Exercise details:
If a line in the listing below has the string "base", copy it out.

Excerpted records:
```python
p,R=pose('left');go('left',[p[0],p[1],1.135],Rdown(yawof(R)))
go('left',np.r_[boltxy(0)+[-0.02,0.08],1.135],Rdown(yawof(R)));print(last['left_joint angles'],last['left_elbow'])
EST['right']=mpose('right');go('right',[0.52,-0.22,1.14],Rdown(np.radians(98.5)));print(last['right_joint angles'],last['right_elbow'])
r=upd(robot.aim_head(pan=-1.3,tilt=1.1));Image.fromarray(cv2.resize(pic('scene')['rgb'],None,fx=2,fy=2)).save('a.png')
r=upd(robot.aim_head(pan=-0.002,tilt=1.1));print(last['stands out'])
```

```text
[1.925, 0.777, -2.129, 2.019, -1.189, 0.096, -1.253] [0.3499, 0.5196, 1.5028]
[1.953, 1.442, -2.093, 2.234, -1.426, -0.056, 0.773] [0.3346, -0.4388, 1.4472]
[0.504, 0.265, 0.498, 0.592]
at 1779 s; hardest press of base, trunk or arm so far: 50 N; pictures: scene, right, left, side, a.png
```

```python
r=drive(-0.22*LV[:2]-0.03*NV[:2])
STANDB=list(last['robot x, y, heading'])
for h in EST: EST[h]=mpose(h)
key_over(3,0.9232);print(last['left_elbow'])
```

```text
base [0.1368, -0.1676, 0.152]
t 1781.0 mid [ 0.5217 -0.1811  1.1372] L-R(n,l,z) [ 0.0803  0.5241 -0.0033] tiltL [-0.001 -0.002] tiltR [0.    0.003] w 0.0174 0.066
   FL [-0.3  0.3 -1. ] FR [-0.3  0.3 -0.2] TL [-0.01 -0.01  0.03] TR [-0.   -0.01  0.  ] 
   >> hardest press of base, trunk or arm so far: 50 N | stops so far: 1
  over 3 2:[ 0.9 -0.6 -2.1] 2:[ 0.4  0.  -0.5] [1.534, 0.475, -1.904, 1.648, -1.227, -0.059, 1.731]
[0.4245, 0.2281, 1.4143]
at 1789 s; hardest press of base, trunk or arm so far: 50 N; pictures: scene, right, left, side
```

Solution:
at 1779 s; hardest press of base, trunk or arm so far: 50 N; pictures: scene, right, left, side, a.png
base [0.1368, -0.1676, 0.152]
   >> hardest press of base, trunk or arm so far: 50 N | stops so far: 1
at 1789 s; hardest press of base, trunk or arm so far: 50 N; pictures: scene, right, left, side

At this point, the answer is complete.